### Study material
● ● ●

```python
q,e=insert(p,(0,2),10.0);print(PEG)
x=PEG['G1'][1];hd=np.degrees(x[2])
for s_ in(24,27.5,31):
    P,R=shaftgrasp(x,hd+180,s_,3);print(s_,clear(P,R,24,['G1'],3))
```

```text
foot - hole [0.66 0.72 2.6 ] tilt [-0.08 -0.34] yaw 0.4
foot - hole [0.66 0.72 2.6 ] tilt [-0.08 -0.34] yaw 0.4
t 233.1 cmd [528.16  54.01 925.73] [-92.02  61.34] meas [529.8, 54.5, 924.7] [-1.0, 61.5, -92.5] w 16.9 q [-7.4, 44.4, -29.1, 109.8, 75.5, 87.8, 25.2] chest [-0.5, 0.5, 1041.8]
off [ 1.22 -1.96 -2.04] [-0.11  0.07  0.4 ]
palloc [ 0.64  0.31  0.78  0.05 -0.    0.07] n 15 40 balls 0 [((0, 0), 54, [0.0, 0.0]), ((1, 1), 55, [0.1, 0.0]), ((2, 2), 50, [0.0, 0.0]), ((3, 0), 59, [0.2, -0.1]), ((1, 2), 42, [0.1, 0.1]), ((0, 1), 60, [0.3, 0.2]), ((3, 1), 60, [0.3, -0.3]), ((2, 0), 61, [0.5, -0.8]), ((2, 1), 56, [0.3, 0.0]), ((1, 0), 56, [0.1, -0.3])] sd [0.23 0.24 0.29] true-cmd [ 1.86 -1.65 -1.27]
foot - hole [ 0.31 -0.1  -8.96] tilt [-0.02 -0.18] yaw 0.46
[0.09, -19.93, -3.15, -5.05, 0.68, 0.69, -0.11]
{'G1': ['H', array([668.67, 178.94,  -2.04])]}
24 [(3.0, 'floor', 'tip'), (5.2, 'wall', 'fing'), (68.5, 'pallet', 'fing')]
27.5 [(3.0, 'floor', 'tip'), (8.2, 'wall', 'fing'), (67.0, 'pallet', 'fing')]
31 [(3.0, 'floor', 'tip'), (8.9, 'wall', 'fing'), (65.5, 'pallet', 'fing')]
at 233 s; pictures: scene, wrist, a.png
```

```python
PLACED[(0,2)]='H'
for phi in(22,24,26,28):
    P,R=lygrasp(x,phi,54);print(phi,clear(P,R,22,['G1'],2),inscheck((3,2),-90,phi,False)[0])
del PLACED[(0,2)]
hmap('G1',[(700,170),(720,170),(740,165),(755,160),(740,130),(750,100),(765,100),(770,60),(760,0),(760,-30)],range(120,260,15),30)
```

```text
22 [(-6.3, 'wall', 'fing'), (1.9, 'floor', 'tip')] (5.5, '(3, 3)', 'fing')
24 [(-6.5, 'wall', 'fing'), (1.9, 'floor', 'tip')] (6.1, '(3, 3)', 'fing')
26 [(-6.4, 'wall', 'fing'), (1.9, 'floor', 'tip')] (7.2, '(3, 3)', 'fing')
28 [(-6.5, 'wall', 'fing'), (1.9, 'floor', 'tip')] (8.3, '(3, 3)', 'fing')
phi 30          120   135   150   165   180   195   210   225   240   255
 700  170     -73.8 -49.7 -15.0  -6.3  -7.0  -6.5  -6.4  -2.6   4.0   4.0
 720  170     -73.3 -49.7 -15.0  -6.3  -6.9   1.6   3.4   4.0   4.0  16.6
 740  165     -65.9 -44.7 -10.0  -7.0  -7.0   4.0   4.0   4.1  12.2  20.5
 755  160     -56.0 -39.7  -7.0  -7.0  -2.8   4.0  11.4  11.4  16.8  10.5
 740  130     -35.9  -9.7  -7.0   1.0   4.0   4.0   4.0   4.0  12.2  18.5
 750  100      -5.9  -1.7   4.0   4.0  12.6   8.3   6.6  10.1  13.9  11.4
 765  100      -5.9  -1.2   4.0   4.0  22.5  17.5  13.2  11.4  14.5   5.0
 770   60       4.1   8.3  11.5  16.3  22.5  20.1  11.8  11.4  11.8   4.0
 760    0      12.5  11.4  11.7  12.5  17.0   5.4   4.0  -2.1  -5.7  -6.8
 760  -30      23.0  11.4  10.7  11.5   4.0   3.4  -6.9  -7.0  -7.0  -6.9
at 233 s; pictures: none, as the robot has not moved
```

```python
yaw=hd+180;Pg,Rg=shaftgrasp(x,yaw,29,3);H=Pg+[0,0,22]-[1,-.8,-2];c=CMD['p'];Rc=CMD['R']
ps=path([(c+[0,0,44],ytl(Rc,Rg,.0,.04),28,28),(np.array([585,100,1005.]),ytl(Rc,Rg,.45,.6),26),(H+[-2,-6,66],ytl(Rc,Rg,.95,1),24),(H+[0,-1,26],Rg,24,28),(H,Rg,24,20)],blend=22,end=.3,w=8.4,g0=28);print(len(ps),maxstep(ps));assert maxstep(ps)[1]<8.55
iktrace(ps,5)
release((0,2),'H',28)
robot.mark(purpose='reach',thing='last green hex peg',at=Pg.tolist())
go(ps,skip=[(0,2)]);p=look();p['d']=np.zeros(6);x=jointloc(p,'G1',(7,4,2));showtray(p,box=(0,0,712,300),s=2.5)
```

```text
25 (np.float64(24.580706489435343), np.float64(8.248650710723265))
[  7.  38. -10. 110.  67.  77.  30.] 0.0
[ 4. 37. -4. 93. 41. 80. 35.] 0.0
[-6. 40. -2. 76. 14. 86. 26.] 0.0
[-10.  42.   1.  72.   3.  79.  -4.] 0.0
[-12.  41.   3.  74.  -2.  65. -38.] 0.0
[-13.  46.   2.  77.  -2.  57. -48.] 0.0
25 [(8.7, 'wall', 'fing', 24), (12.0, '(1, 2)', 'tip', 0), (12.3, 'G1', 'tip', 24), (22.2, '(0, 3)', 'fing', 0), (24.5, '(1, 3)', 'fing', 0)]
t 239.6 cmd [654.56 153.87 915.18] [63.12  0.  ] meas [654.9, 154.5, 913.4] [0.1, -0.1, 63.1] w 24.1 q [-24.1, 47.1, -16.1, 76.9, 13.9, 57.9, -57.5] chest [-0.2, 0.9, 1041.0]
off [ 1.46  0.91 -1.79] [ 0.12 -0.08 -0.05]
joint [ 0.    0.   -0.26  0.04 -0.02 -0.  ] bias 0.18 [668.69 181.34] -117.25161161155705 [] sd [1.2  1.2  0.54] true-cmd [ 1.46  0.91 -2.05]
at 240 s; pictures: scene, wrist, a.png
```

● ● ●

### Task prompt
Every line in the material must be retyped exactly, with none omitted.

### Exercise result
```python
q,e=insert(p,(0,2),10.0);print(PEG)
x=PEG['G1'][1];hd=np.degrees(x[2])
for s_ in(24,27.5,31):
    P,R=shaftgrasp(x,hd+180,s_,3);print(s_,clear(P,R,24,['G1'],3))
```

```text
foot - hole [0.66 0.72 2.6 ] tilt [-0.08 -0.34] yaw 0.4
foot - hole [0.66 0.72 2.6 ] tilt [-0.08 -0.34] yaw 0.4
t 233.1 cmd [528.16  54.01 925.73] [-92.02  61.34] meas [529.8, 54.5, 924.7] [-1.0, 61.5, -92.5] w 16.9 q [-7.4, 44.4, -29.1, 109.8, 75.5, 87.8, 25.2] chest [-0.5, 0.5, 1041.8]
off [ 1.22 -1.96 -2.04] [-0.11  0.07  0.4 ]
palloc [ 0.64  0.31  0.78  0.05 -0.    0.07] n 15 40 balls 0 [((0, 0), 54, [0.0, 0.0]), ((1, 1), 55, [0.1, 0.0]), ((2, 2), 50, [0.0, 0.0]), ((3, 0), 59, [0.2, -0.1]), ((1, 2), 42, [0.1, 0.1]), ((0, 1), 60, [0.3, 0.2]), ((3, 1), 60, [0.3, -0.3]), ((2, 0), 61, [0.5, -0.8]), ((2, 1), 56, [0.3, 0.0]), ((1, 0), 56, [0.1, -0.3])] sd [0.23 0.24 0.29] true-cmd [ 1.86 -1.65 -1.27]
foot - hole [ 0.31 -0.1  -8.96] tilt [-0.02 -0.18] yaw 0.46
[0.09, -19.93, -3.15, -5.05, 0.68, 0.69, -0.11]
{'G1': ['H', array([668.67, 178.94,  -2.04])]}
24 [(3.0, 'floor', 'tip'), (5.2, 'wall', 'fing'), (68.5, 'pallet', 'fing')]
27.5 [(3.0, 'floor', 'tip'), (8.2, 'wall', 'fing'), (67.0, 'pallet', 'fing')]
31 [(3.0, 'floor', 'tip'), (8.9, 'wall', 'fing'), (65.5, 'pallet', 'fing')]
at 233 s; pictures: scene, wrist, a.png
```

```python
PLACED[(0,2)]='H'
for phi in(22,24,26,28):
    P,R=lygrasp(x,phi,54);print(phi,clear(P,R,22,['G1'],2),inscheck((3,2),-90,phi,False)[0])
del PLACED[(0,2)]
hmap('G1',[(700,170),(720,170),(740,165),(755,160),(740,130),(750,100),(765,100),(770,60),(760,0),(760,-30)],range(120,260,15),30)
```

```text
22 [(-6.3, 'wall', 'fing'), (1.9, 'floor', 'tip')] (5.5, '(3, 3)', 'fing')
24 [(-6.5, 'wall', 'fing'), (1.9, 'floor', 'tip')] (6.1, '(3, 3)', 'fing')
26 [(-6.4, 'wall', 'fing'), (1.9, 'floor', 'tip')] (7.2, '(3, 3)', 'fing')
28 [(-6.5, 'wall', 'fing'), (1.9, 'floor', 'tip')] (8.3, '(3, 3)', 'fing')
phi 30          120   135   150   165   180   195   210   225   240   255
 700  170     -73.8 -49.7 -15.0  -6.3  -7.0  -6.5  -6.4  -2.6   4.0   4.0
 720  170     -73.3 -49.7 -15.0  -6.3  -6.9   1.6   3.4   4.0   4.0  16.6
 740  165     -65.9 -44.7 -10.0  -7.0  -7.0   4.0   4.0   4.1  12.2  20.5
 755  160     -56.0 -39.7  -7.0  -7.0  -2.8   4.0  11.4  11.4  16.8  10.5
 740  130     -35.9  -9.7  -7.0   1.0   4.0   4.0   4.0   4.0  12.2  18.5
 750  100      -5.9  -1.7   4.0   4.0  12.6   8.3   6.6  10.1  13.9  11.4
 765  100      -5.9  -1.2   4.0   4.0  22.5  17.5  13.2  11.4  14.5   5.0
 770   60       4.1   8.3  11.5  16.3  22.5  20.1  11.8  11.4  11.8   4.0
 760    0      12.5  11.4  11.7  12.5  17.0   5.4   4.0  -2.1  -5.7  -6.8
 760  -30      23.0  11.4  10.7  11.5   4.0   3.4  -6.9  -7.0  -7.0  -6.9
at 233 s; pictures: none, as the robot has not moved
```

```python
yaw=hd+180;Pg,Rg=shaftgrasp(x,yaw,29,3);H=Pg+[0,0,22]-[1,-.8,-2];c=CMD['p'];Rc=CMD['R']
ps=path([(c+[0,0,44],ytl(Rc,Rg,.0,.04),28,28),(np.array([585,100,1005.]),ytl(Rc,Rg,.45,.6),26),(H+[-2,-6,66],ytl(Rc,Rg,.95,1),24),(H+[0,-1,26],Rg,24,28),(H,Rg,24,20)],blend=22,end=.3,w=8.4,g0=28);print(len(ps),maxstep(ps));assert maxstep(ps)[1]<8.55
iktrace(ps,5)
release((0,2),'H',28)
robot.mark(purpose='reach',thing='last green hex peg',at=Pg.tolist())
go(ps,skip=[(0,2)]);p=look();p['d']=np.zeros(6);x=jointloc(p,'G1',(7,4,2));showtray(p,box=(0,0,712,300),s=2.5)
```

```text
25 (np.float64(24.580706489435343), np.float64(8.248650710723265))
[  7.  38. -10. 110.  67.  77.  30.] 0.0
[ 4. 37. -4. 93. 41. 80. 35.] 0.0
[-6. 40. -2. 76. 14. 86. 26.] 0.0
[-10.  42.   1.  72.   3.  79.  -4.] 0.0
[-12.  41.   3.  74.  -2.  65. -38.] 0.0
[-13.  46.   2.  77.  -2.  57. -48.] 0.0
25 [(8.7, 'wall', 'fing', 24), (12.0, '(1, 2)', 'tip', 0), (12.3, 'G1', 'tip', 24), (22.2, '(0, 3)', 'fing', 0), (24.5, '(1, 3)', 'fing', 0)]
t 239.6 cmd [654.56 153.87 915.18] [63.12  0.  ] meas [654.9, 154.5, 913.4] [0.1, -0.1, 63.1] w 24.1 q [-24.1, 47.1, -16.1, 76.9, 13.9, 57.9, -57.5] chest [-0.2, 0.9, 1041.0]
off [ 1.46  0.91 -1.79] [ 0.12 -0.08 -0.05]
joint [ 0.    0.   -0.26  0.04 -0.02 -0.  ] bias 0.18 [668.69 181.34] -117.25161161155705 [] sd [1.2  1.2  0.54] true-cmd [ 1.46  0.91 -2.05]
at 240 s; pictures: scene, wrist, a.png
```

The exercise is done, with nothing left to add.